Selon The Economist, la guerre en Ukraine a aussi eu pour conséquence une hausse de la mortalité en Europe, l’hiver dernier. En effet, de nombreuses personnes se sont privées de chauffage, à cause de l’explosion du montant de leur facture énergétique. Au point d’en perdre la vie.
La crise énergétique de l’hiver dernier a été bien moins grave que ce que beaucoup avaient prédit, en grande partie grâce à un temps exceptionnellement chaud. En effet, l’année 2022-23 a été le “deuxième hiver le plus chaud jamais enregistré” en Europe, de sorte que la demande en gaz naturel a été beaucoup plus faible qu’elle ne l’aurait été autrement.
Cependant, il a quand même fait froid et les gens ont dû chauffer leurs maisons. Or, selon The Economist, les prix élevés du gaz ont dissuadé de nombreux Européens de le faire, ce qui a entraîné un excédent de 68.000 décès sur le continent. L’hebdomadaire avait prédit ce phénomène et cette prédiction s’est avérée exacte. C’est, en tout cas, ce qu’affirme The Economist.
Comment les analystes du titre britannique sont-ils parvenus à ce chiffre de 68.000 ? D’abord, ils notent qu’il y a eu 149.000 décès en excès entre novembre 2022 et février 2023, soit 8 % de plus que la moyenne quinquennale de 2015-2019. Environ 60.000 ont été officiellement enregistrés comme des décès Covid, qui ont de ce fait été soustraits du total.
Les analystes ont ensuite cherché à déterminer si les prix de l’énergie étaient en corrélation avec le taux de surmortalité non-Covid dans les pays européens, et leur constat s’est révélé affirmatif, comme le montre le présent graphique.
Il existe une forte association positive entre les prix de l’énergie et la surmortalité non-Covid pour 100.000 habitants. Il est à noter que la Grande-Bretagne est l’un des pays où les prix de l’énergie sont les plus élevés et où la surmortalité « Covid mis à part » est la plus forte.
Le modèle utilisé par The Economist, qui tient compte de divers facteurs, a permis d’aboutir au constat qu’ « une hausse des prix d’environ 0,10 € par kWh » était associée à « une augmentation de la mortalité hebdomadaire d’un pays d’environ 2,2 % ». Cela signifie que si les prix de l’énergie n’avaient pas augmenté, il y aurait eu 68.000 décès de moins en Europe.
J’ai un bémol à apporter à leur méthodologie : The Economist semble avoir utilisé le nombre absolu de décès excédentaires pour 100.000 habitants comme mesure des résultats, ce qui ne tient pas vraiment compte du vieillissement et “récompense” les pays qui ont un taux de natalité plus faible. Cependant, les biais ne sont pas énormes et il est peu probable qu’ils aient sérieusement affecté l’analyse (le chiffre réel pourrait être inférieur de 10 à 15 %).

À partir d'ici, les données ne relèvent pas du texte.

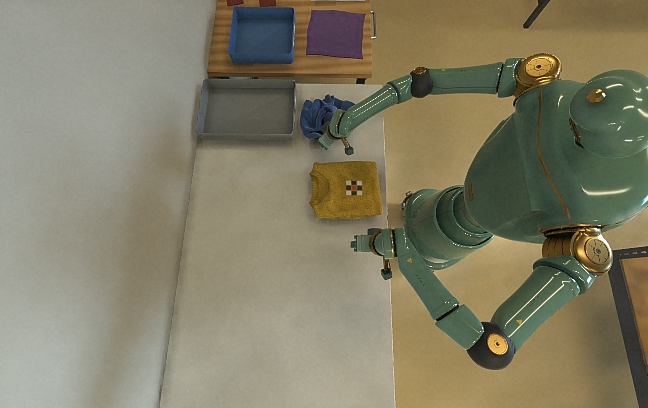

Par ailleurs, l’hebdomadaire fournit également une estimation du nombre de vies sauvées grâce aux subventions à l’énergie et arrive à un chiffre de 26.600. Étant donné que les subventions étaient de l’ordre de 600 milliards d’euros, cela représente environ 25 millions d’euros par vie sauvée, ce qui est bien supérieur aux estimations habituelles de la “valeur d’une vie statistique”.
La hausse des prix de l’énergie l’année dernière fut en partie due à l’incertitude suscitée par l’invasion de la Russie, et était donc probablement inévitable. Toutefois, elle fut également le résultat des sanctions que l’Europe s’est imposées à elle-même contre l’énergie russe, ainsi qu’à la décision de la Russie de réduire ses approvisionnements en gaz (avant le sabotage du gazoduc Nord Stream).
Comme l’a noté le Spectator dans un récent éditorial, les sanctions contre la Russie ont largement échoué. Elles n’ont pas empêché la Russie de faire la guerre, et encore moins de “réduire le rouble en miettes”. En plus, elles ont aidé les Chinois, nos supposés rivaux, qui ont dès lors pu acheter de l’énergie à prix réduit.
Pour couronner le tout, il semble que ces sanctions aient également entraîné la mort de personnes âgées en Europe.